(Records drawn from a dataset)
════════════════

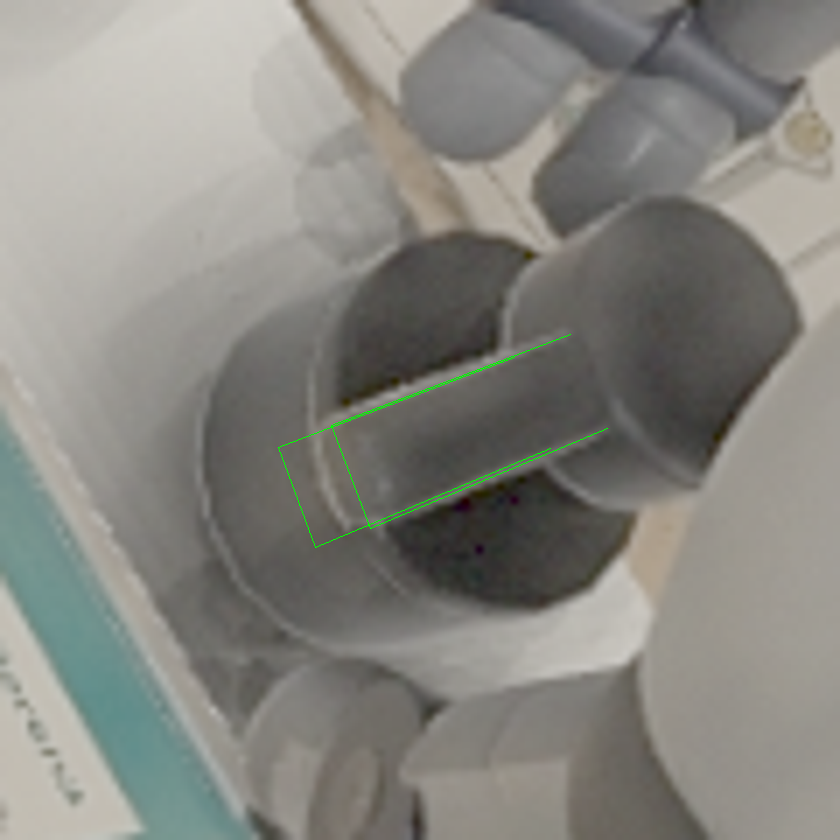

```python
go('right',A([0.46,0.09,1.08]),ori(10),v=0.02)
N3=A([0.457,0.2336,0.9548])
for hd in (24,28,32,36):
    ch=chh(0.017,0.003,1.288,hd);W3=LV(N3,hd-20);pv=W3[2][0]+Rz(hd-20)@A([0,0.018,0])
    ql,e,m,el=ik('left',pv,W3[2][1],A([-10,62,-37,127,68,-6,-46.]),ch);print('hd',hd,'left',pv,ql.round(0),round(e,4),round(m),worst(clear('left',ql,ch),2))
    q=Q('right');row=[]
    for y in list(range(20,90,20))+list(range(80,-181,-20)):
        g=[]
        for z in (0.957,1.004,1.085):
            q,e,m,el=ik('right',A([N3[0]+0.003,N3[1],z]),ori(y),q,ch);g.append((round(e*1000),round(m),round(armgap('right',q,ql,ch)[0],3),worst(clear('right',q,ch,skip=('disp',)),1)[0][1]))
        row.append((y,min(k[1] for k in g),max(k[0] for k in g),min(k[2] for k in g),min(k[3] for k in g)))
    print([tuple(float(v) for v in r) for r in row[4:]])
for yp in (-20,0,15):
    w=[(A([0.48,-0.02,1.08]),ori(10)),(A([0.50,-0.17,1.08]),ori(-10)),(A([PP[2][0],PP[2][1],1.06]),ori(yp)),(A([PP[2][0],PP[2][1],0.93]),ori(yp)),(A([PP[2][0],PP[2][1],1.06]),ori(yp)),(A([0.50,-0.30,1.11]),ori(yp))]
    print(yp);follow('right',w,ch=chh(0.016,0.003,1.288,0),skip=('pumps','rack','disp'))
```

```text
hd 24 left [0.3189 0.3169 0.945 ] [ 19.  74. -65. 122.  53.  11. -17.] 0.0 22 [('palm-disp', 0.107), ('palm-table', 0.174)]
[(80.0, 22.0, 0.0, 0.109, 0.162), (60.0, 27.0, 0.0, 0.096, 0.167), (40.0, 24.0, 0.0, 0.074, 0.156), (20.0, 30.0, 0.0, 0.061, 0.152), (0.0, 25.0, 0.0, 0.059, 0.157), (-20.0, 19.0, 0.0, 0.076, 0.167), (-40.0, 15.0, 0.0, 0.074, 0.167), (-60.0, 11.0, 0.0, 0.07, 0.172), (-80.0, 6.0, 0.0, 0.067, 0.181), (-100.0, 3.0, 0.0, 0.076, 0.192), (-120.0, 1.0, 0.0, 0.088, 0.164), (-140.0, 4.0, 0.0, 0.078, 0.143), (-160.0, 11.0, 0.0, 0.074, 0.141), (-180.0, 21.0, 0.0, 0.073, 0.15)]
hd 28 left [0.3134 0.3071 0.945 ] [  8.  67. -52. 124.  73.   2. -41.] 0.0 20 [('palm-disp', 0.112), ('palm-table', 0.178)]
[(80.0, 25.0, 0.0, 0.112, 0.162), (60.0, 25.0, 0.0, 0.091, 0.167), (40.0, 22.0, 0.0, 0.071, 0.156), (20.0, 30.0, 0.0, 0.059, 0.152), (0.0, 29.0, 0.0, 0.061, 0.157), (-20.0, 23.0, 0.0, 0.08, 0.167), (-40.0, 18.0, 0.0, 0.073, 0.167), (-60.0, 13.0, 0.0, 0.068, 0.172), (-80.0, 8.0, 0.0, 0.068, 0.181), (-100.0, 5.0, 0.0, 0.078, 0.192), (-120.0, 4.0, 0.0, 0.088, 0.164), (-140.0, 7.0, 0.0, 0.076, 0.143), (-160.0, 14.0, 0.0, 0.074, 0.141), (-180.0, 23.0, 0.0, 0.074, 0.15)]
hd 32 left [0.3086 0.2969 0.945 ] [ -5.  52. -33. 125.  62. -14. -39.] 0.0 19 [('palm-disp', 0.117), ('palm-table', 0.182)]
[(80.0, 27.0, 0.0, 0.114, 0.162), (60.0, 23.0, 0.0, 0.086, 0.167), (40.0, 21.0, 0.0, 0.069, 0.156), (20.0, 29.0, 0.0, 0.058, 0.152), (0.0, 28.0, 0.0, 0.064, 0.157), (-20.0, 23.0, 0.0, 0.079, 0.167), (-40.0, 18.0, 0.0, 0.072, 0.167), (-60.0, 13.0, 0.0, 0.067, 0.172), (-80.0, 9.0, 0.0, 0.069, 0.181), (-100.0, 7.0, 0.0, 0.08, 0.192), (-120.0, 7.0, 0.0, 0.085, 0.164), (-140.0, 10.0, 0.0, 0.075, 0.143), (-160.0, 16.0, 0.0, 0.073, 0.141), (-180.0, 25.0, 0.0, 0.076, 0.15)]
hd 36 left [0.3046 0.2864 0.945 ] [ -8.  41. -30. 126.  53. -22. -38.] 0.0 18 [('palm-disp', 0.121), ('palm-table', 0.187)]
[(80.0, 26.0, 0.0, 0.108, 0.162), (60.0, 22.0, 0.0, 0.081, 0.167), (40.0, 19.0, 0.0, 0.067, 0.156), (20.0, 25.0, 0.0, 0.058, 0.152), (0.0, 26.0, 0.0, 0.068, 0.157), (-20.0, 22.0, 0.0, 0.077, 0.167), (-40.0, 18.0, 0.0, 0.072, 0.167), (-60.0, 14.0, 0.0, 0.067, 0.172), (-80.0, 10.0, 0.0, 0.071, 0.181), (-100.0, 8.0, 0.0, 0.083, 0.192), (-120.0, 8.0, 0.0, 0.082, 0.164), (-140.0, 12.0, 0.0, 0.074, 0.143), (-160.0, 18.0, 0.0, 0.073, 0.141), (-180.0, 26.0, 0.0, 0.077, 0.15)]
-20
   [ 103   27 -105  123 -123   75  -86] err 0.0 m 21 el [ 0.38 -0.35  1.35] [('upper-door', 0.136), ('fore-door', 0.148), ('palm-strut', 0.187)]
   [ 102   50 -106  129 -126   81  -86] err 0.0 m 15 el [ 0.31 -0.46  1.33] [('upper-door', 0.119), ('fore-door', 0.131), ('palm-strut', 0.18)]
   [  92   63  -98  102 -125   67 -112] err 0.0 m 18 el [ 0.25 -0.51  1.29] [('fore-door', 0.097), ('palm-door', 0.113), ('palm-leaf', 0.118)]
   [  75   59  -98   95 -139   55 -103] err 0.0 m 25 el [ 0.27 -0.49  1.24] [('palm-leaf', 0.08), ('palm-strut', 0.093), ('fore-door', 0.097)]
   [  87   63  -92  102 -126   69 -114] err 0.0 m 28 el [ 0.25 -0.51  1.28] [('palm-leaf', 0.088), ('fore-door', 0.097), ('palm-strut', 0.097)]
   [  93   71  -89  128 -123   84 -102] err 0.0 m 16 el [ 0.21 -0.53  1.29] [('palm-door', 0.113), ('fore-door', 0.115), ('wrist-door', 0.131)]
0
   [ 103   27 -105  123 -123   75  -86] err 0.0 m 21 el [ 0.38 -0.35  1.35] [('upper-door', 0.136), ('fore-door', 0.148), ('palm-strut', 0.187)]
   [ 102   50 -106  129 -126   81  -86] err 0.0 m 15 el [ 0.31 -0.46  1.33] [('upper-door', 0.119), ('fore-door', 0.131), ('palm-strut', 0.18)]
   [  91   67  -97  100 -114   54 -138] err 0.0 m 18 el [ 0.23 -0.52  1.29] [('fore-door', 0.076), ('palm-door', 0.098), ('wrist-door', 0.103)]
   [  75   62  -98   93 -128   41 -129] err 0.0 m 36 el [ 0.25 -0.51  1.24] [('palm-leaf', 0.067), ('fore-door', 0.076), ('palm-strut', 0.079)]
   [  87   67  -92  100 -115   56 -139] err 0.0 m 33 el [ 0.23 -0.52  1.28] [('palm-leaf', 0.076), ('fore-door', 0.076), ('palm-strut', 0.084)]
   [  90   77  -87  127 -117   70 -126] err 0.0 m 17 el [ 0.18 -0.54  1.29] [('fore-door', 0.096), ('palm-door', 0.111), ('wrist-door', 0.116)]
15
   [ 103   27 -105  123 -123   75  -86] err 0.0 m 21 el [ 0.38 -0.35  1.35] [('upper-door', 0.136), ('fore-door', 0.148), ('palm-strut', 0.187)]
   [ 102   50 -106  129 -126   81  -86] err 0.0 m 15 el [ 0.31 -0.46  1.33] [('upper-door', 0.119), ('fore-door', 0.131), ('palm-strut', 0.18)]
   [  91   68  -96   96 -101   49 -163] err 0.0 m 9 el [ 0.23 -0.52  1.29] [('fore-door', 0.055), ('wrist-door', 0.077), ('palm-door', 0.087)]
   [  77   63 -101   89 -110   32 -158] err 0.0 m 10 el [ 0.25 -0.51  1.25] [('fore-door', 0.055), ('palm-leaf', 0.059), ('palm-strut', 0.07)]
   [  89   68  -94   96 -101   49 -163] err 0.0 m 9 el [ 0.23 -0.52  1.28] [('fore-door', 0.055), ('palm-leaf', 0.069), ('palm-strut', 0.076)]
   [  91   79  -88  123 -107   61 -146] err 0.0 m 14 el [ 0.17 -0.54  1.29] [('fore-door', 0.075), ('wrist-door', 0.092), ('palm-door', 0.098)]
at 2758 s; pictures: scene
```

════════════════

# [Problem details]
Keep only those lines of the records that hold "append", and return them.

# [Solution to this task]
            q,e,m,el=ik('right',A([N3[0]+0.003,N3[1],z]),ori(y),q,ch);g.append((round(e*1000),round(m),round(armgap('right',q,ql,ch)[0],3),worst(clear('right',q,ch,skip=('disp',)),1)[0][1]))
        row.append((y,min(k[1] for k in g),max(k[0] for k in g),min(k[2] for k in g),min(k[3] for k in g)))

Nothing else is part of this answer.